Monday, July 15, 2013

Sinat Chinam

We approach Tisha B'Av.  Admittedly, it is one of the holidays to which I never connected emotionally.  While there is certainly a need to set aside time to acknowledge misfortune, it is much harder to buy into the concept of divine retribution for my own misconduct or that of the community.  When loonies of the ideological right suggest that hurricanes or AIDS are payback for social misconduct of one form or another, I do not take them seriously.  And while there is a reason to discourage Avodah Zarah and at least be selective with Sinat Chinam, both have their constructive elements.  Yes, the Temple was destroyed but how sincere anyone is about wanting it back the way it was stretches credibility.  Slicing through the neck of a sheep to bring Kavod to HaShem who already has Kavod in abundance makes me wonder about what we really aspire to.  We have in place in Jerusalem today this bearded God Squad creating mayhem and inhibiting religious fulfillment of a sizable part of the Jewish population that they regard contemptuously until the Tzedakah box needs a refill.  It seems to me that it might be better not to have Achdoos than to have the wrong kind of unity, particularly an irreversible one.  So mourn for destruction?  Maybe, but not for very long.  I think it better to take the view that no time is better than right now because we can address our many diversities right now.  Rabbi Akiva, seeing foxes emerge from the ruins of the Second Temple, concluded that they hit bottom as a prerequisite for redemption.  But he believed it would come passively, and maybe it will.  But it won't come between tonight's Tisha B'Av and next year's.  In that interval, while perhaps biding our time until we are once more subjugated internally by frummies, we can express a certain amount of Sinat Chinam toward those who restrain our minds and our actions in the name of the illusion of unity.

Tuesday, October 16, 2012

Dysfunctional Alliances

This shabbat we had visitors to AKSE, four Pastors somewhere in the Protestant spectrum, disciples in some way of a prominent megachurch minister Rev.
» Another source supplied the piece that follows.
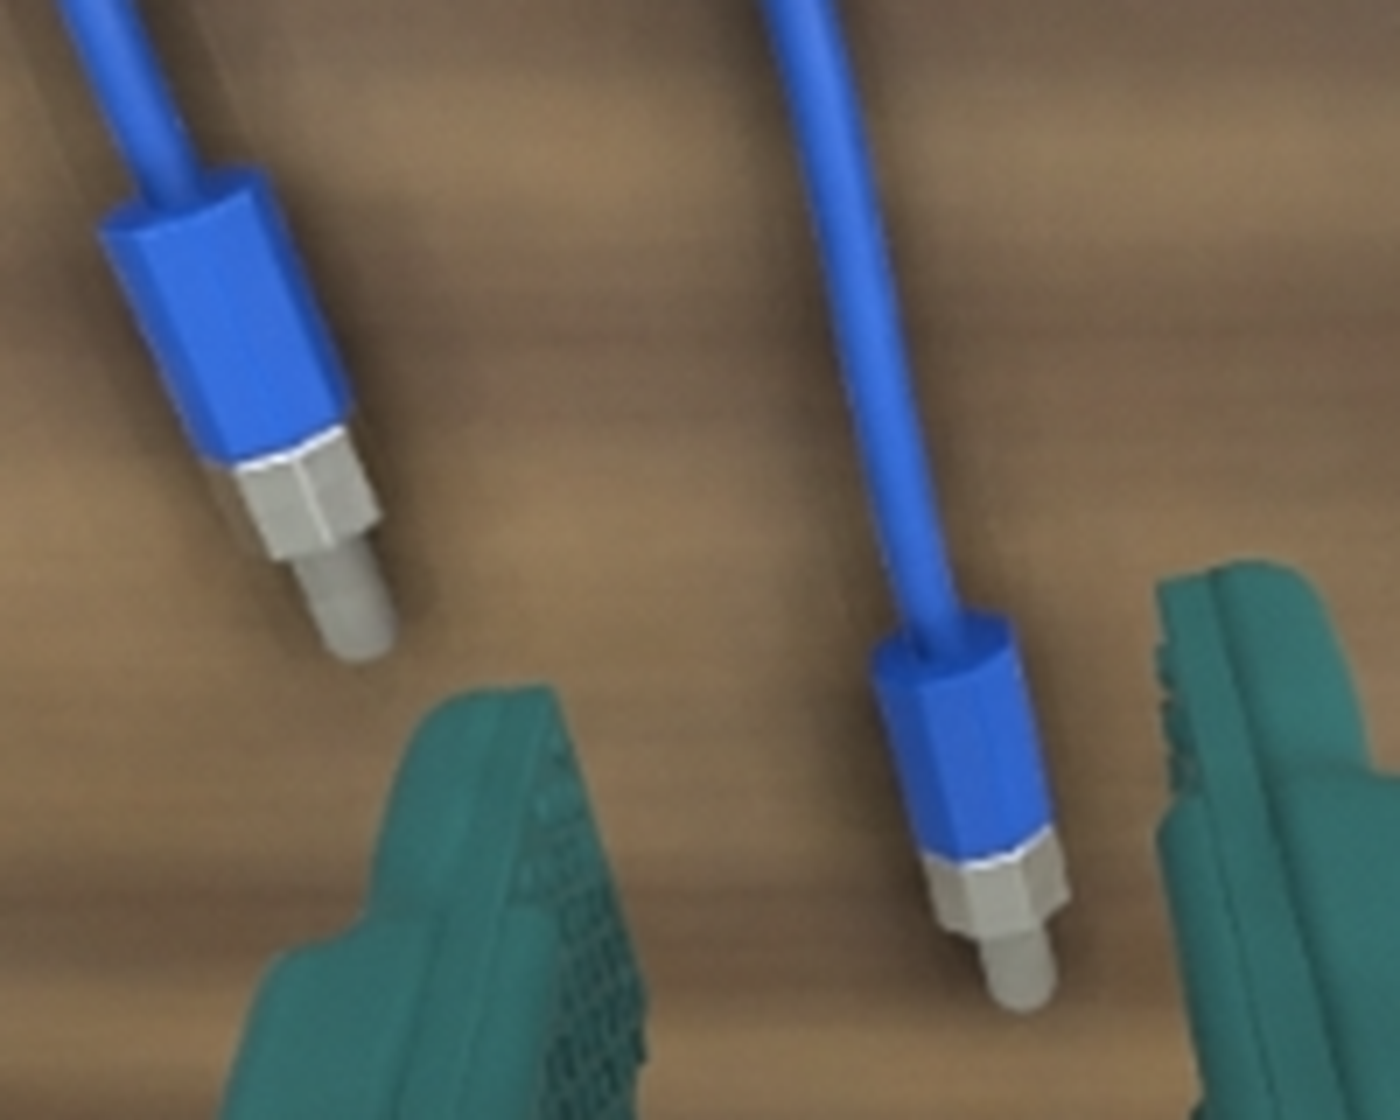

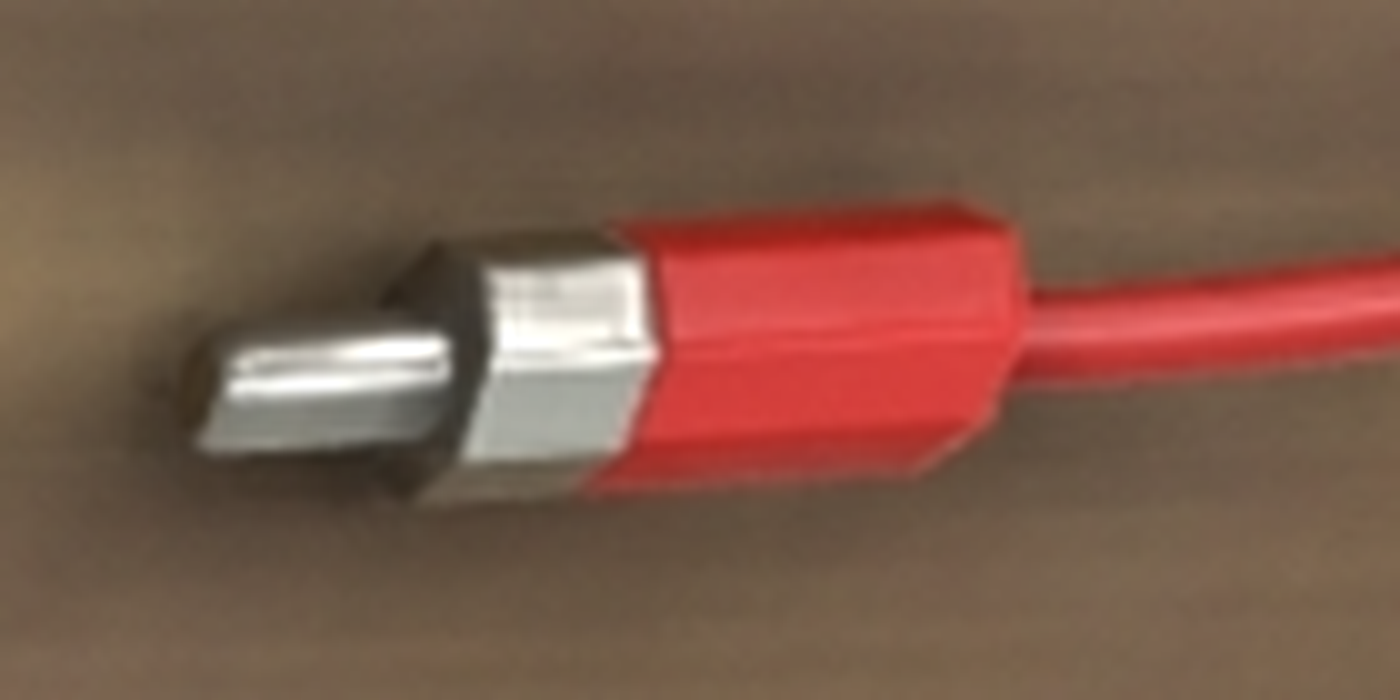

John Hagee, who established an organization known as Christians United for Israel.  One of them spoke rather eloquently of what his organization has done to influence members of Congress on behalf of Israel and create a presence on campus that is needed to retort increasing anti-Zionist and anti-Semitic rhetoric which has taken hold on many.  Which raises the question of whether all friends of Israel are good to have.  Some time back I outlined in my longest post the six contributions I made to AKSE's well-being.  Were there a seventh, it would be an effort on my part to rid the table at the sanctuary entrance of inflammatory literature, most notably a good deal of  "in your face" pamphlets from the Zionist Organization of America which I thought would send the wrong impression of what the dignified citizens of AKSE are like.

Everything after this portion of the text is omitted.